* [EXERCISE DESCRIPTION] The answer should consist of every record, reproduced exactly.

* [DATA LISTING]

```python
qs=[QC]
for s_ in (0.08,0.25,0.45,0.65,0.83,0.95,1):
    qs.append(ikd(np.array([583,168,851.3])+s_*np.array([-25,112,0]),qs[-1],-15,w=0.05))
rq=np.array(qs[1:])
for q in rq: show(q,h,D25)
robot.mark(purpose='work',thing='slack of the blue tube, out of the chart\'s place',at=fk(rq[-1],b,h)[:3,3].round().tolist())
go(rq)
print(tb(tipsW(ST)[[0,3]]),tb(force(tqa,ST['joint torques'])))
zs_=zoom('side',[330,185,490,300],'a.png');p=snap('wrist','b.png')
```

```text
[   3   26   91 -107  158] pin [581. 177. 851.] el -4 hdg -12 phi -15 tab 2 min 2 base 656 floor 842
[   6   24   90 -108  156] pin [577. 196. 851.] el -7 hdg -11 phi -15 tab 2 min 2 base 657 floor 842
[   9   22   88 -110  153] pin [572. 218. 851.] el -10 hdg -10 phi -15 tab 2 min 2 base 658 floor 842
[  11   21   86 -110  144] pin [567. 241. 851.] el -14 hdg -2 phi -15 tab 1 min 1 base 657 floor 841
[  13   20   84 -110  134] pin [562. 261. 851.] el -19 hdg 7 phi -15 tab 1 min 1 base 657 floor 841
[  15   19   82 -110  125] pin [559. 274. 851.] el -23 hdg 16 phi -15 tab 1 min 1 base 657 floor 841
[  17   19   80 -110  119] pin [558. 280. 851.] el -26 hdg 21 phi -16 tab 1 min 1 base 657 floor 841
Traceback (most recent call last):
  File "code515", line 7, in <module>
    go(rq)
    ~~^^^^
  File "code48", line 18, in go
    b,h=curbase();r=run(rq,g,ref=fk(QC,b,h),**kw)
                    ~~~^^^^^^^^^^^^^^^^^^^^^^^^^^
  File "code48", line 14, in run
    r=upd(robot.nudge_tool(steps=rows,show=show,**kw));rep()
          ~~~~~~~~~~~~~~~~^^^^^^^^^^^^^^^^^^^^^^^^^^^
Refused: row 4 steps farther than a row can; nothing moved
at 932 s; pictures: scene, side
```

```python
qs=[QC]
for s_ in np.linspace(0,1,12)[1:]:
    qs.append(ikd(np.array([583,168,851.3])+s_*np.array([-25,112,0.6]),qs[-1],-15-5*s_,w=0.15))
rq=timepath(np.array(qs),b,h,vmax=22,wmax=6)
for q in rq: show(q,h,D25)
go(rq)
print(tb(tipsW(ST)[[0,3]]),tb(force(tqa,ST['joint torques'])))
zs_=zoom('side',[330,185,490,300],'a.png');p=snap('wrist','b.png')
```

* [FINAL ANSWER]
```python
qs=[QC]
for s_ in (0.08,0.25,0.45,0.65,0.83,0.95,1):
    qs.append(ikd(np.array([583,168,851.3])+s_*np.array([-25,112,0]),qs[-1],-15,w=0.05))
rq=np.array(qs[1:])
for q in rq: show(q,h,D25)
robot.mark(purpose='work',thing='slack of the blue tube, out of the chart\'s place',at=fk(rq[-1],b,h)[:3,3].round().tolist())
go(rq)
print(tb(tipsW(ST)[[0,3]]),tb(force(tqa,ST['joint torques'])))
zs_=zoom('side',[330,185,490,300],'a.png');p=snap('wrist','b.png')
```

```text
[   3   26   91 -107  158] pin [581. 177. 851.] el -4 hdg -12 phi -15 tab 2 min 2 base 656 floor 842
[   6   24   90 -108  156] pin [577. 196. 851.] el -7 hdg -11 phi -15 tab 2 min 2 base 657 floor 842
[   9   22   88 -110  153] pin [572. 218. 851.] el -10 hdg -10 phi -15 tab 2 min 2 base 658 floor 842
[  11   21   86 -110  144] pin [567. 241. 851.] el -14 hdg -2 phi -15 tab 1 min 1 base 657 floor 841
[  13   20   84 -110  134] pin [562. 261. 851.] el -19 hdg 7 phi -15 tab 1 min 1 base 657 floor 841
[  15   19   82 -110  125] pin [559. 274. 851.] el -23 hdg 16 phi -15 tab 1 min 1 base 657 floor 841
[  17   19   80 -110  119] pin [558. 280. 851.] el -26 hdg 21 phi -16 tab 1 min 1 base 657 floor 841
Traceback (most recent call last):
  File "code515", line 7, in <module>
    go(rq)
    ~~^^^^
  File "code48", line 18, in go
    b,h=curbase();r=run(rq,g,ref=fk(QC,b,h),**kw)
                    ~~~^^^^^^^^^^^^^^^^^^^^^^^^^^
  File "code48", line 14, in run
    r=upd(robot.nudge_tool(steps=rows,show=show,**kw));rep()
          ~~~~~~~~~~~~~~~~^^^^^^^^^^^^^^^^^^^^^^^^^^^
Refused: row 4 steps farther than a row can; nothing moved
at 932 s; pictures: scene, side
```

```python
qs=[QC]
for s_ in np.linspace(0,1,12)[1:]:
    qs.append(ikd(np.array([583,168,851.3])+s_*np.array([-25,112,0.6]),qs[-1],-15-5*s_,w=0.15))
rq=timepath(np.array(qs),b,h,vmax=22,wmax=6)
for q in rq: show(q,h,D25)
go(rq)
print(tb(tipsW(ST)[[0,3]]),tb(force(tqa,ST['joint torques'])))
zs_=zoom('side',[330,185,490,300],'a.png');p=snap('wrist','b.png')
```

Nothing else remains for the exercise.